Sharp v. Mayor of New York

Clerke, J. (dissenting.)

This action must be regarded either as an action ex contractu, for the breach of an implied or an express covenant in the lease, or as an action ex delicto for fraudulent representations.

I. That it is an action ex contractu is, I believe, scarcely pretended. The lease so clearly provides, on the part of the defendants, against any liability of this kind, that it can scarcely be maintained for a moment that such an action *278could be sustained.
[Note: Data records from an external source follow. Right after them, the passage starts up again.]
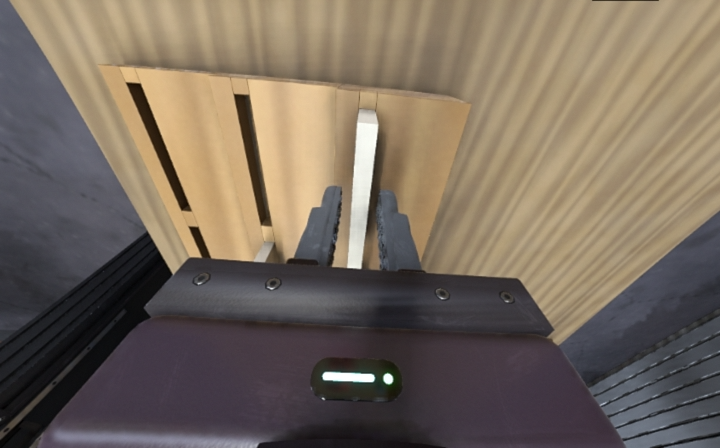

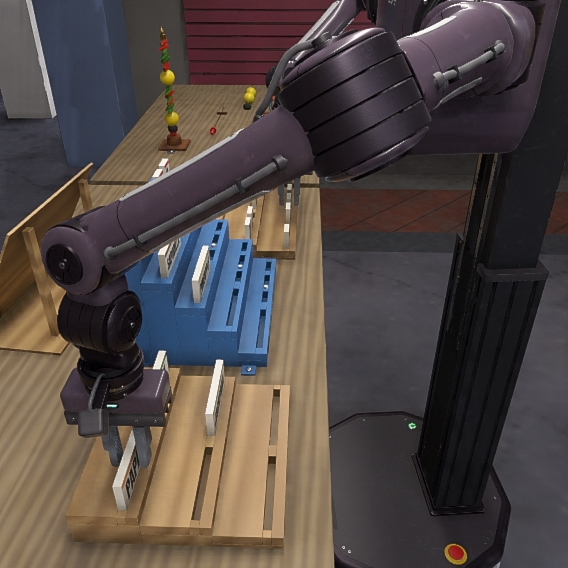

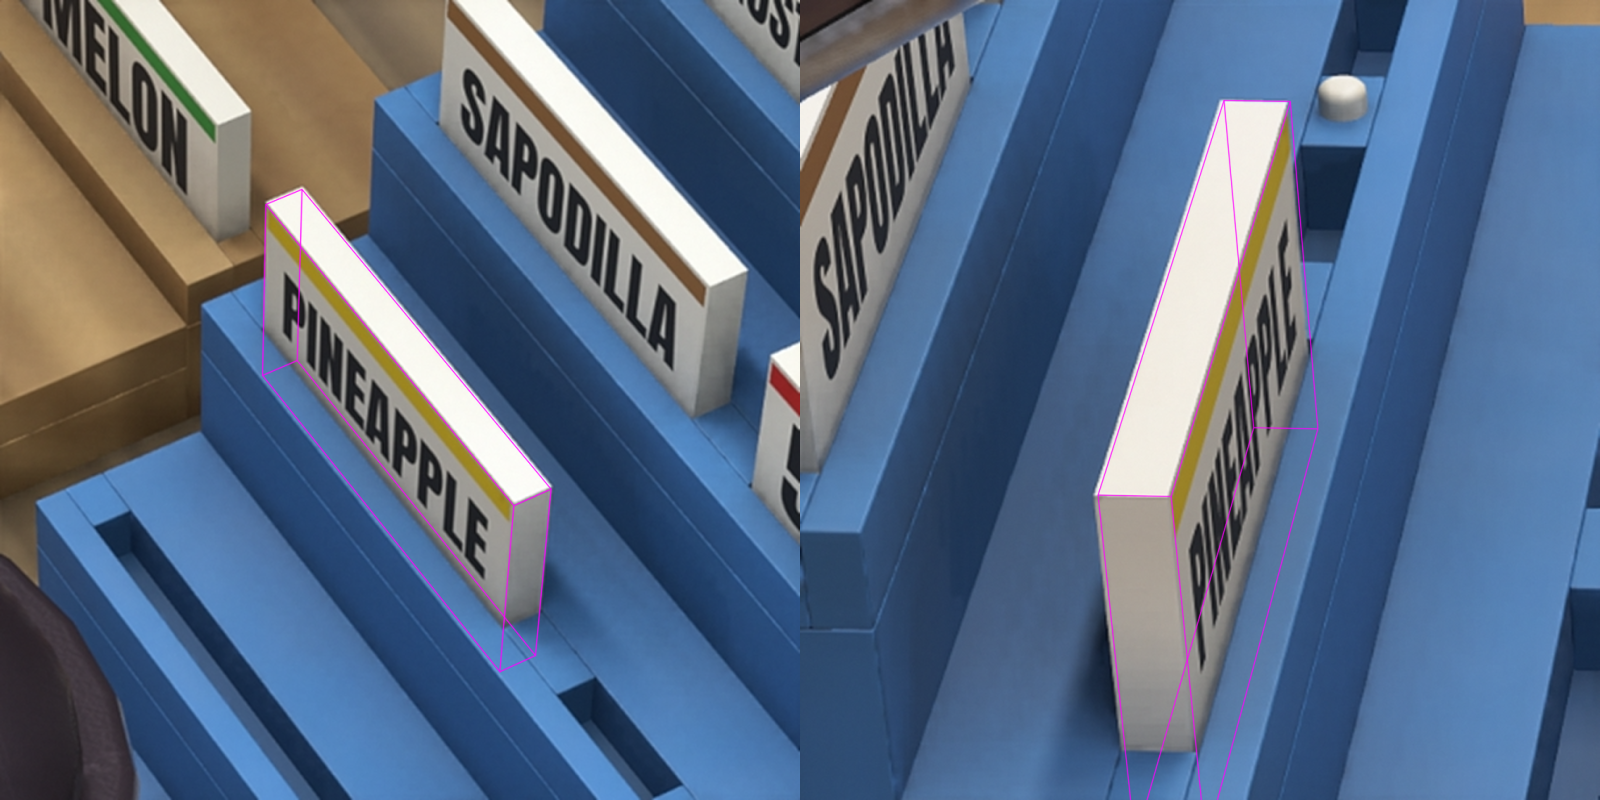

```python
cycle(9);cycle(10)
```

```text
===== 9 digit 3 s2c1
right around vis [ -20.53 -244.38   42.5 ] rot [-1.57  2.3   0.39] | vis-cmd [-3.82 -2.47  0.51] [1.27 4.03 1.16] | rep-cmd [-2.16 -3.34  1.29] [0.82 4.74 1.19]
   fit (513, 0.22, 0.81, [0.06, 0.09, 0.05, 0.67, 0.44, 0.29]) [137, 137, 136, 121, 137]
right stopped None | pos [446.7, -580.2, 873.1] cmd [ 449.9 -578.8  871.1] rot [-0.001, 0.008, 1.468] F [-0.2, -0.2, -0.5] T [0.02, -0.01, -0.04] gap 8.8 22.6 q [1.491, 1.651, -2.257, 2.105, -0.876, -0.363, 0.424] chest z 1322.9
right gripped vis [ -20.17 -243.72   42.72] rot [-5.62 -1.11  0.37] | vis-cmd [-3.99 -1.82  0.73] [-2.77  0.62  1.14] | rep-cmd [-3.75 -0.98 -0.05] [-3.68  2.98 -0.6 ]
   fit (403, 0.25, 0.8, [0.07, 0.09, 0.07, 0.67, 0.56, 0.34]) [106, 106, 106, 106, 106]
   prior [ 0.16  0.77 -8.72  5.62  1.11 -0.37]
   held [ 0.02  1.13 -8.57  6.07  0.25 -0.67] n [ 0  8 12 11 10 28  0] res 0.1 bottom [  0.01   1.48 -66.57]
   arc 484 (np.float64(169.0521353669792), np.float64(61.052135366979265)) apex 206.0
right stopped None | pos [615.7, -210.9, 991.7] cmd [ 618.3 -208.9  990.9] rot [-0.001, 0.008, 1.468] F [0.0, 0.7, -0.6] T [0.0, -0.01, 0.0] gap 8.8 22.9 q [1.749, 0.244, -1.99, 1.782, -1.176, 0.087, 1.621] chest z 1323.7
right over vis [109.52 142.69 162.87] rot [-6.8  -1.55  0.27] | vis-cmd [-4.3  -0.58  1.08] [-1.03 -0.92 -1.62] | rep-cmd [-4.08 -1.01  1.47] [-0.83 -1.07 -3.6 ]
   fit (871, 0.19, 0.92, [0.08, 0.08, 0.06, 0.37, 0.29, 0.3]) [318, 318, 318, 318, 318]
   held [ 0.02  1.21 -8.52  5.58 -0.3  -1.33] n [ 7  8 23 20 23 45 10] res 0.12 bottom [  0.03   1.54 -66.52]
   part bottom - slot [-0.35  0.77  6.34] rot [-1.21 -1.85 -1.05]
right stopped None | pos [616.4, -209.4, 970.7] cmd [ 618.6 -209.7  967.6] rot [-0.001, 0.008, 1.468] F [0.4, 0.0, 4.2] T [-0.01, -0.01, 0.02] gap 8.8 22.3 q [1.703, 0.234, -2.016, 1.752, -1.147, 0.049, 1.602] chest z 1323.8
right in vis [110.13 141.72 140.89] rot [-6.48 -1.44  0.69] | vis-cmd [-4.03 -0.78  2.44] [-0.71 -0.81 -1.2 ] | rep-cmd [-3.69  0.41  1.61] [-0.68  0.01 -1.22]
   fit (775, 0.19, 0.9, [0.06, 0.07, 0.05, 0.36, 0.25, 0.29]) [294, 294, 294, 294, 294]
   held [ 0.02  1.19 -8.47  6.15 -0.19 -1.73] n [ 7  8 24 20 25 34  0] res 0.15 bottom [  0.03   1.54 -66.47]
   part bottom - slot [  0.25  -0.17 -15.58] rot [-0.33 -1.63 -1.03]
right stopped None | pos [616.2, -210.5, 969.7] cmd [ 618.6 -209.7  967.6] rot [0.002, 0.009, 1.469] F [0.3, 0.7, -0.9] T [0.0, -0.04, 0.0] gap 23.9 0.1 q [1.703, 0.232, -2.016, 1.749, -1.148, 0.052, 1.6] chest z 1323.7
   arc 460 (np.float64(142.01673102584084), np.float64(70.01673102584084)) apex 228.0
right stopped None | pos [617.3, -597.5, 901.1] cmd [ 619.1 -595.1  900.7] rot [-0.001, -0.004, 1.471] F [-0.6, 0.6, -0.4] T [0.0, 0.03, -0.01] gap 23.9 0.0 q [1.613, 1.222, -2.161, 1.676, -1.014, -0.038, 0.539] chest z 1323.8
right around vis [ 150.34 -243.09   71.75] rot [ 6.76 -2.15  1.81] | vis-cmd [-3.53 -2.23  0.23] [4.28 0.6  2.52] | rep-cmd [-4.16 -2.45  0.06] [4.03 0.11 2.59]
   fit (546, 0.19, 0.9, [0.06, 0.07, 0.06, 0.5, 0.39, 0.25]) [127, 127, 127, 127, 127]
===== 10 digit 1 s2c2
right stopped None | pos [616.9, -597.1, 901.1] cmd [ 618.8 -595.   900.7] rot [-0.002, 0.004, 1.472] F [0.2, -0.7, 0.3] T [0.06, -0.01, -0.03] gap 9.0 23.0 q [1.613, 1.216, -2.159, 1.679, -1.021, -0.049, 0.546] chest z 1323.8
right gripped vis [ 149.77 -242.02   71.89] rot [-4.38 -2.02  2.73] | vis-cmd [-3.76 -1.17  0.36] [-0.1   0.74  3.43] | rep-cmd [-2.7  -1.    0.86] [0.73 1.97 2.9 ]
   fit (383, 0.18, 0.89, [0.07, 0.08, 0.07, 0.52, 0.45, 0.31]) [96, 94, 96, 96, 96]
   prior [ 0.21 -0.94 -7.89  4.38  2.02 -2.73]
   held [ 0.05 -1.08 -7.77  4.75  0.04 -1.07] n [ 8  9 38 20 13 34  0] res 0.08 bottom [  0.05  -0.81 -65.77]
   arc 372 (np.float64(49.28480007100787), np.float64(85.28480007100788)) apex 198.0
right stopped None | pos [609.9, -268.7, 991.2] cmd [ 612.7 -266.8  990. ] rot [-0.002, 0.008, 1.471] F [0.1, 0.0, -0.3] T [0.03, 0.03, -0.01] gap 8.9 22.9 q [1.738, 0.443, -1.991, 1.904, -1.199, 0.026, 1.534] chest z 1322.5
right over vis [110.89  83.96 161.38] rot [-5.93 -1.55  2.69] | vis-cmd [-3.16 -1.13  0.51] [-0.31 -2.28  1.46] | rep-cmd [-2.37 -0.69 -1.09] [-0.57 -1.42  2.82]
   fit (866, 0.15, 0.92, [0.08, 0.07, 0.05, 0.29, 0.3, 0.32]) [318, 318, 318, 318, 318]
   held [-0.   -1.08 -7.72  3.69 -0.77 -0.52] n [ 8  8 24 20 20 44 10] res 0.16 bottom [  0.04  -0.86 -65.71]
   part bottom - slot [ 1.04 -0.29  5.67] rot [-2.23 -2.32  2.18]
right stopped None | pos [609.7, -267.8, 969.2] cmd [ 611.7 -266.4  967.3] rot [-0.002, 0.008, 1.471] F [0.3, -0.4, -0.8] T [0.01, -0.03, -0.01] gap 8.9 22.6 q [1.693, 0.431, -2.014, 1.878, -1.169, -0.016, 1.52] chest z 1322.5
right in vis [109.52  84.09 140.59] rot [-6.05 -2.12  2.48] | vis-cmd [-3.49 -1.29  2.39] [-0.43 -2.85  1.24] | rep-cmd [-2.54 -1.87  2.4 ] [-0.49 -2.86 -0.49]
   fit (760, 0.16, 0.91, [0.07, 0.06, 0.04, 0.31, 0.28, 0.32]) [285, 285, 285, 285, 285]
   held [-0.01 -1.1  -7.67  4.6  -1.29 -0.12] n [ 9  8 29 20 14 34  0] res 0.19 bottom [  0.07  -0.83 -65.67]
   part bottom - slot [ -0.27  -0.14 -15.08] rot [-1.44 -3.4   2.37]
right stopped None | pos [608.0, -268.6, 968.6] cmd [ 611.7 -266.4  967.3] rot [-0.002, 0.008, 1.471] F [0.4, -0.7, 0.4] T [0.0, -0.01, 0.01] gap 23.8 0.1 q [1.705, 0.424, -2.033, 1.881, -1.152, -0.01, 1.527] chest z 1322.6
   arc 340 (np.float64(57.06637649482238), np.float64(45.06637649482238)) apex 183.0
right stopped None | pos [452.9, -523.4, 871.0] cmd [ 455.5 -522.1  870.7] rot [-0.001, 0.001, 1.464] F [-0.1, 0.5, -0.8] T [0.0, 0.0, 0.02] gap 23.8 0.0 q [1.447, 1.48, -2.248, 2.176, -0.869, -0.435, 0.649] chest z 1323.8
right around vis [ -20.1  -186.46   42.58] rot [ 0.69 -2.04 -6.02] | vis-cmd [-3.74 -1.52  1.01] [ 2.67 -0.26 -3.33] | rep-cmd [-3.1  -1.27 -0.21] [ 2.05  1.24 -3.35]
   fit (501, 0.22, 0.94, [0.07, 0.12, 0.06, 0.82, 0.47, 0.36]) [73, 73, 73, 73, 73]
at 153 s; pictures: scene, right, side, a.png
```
The lease demises only so much of the slip as belongs to the lessors, and in the concluding clauses “it is mutually covenanted and agreed that these presents are upon the express understanding that nothing herein contained shall be taken or construed to operate as a covenant by the parties of the first part, for possession or quiet enjoyment by the party of the second part, &c., of the said ferry or right of ferriage, nor shall the same be taken or construed to interfere in any manner with any previous grants or rights &c., nor to operate further than. to grant the possession of the estate, right, title or interest, which the parties of the first part may have or lawfully claim, to the said ferry or right of ferriage hereby demised, by virtue of their several charters and the various acts of the legislature of the state of Hew York.”

II. Can this action be maintained on the ground of fraudulent representations ? I presume that a corporation is not exempt from liability for misrepresentations which affect the rights of individuals; and a purchaser or lessee of property belonging to a corporation, if he is deceived and enticed into making a contract by the misrepresentations of the coloration, and is damnified by such misrepresentations, can maintain an action against it. But nothing is better settled in the law than that the declarations of any individual member or officer of a corporation will not bind it, unless they are within the scope of his ordinary power's, or of some special agency relative to the subject matter. Even declarations made by the mayor himself, or declarations in any form, made by any one branch of the common council, could have no such effect; much less can it be bound or affected by the declarations or acts of committees or individual members of committees, not expressly authorized by the whole legislative department of the corporation to make those declarations or perform those acts. Otherwise there would be no safety for a day, for the rights of any corporation; and notwithstanding all the restrictions and care with- which the law surrounds those rights *279we all know to what an extent they are trifled with and bartered away by faithless officials and unscrupulous claimants. I therefore consider that all the acts and declarations of the officers of the defendants, in the present case, and of committees and of individual members of committees, were totally inadmissible as evidence, and that the judge erred in admitting them. Indeed I think the defendants were clearly entitled to a dismissal of the complaint, when the plaintiff rested his case. The judgment should be reversed and a new trial granted; costs to abide the event.

[New York General Term, May 4, 1863.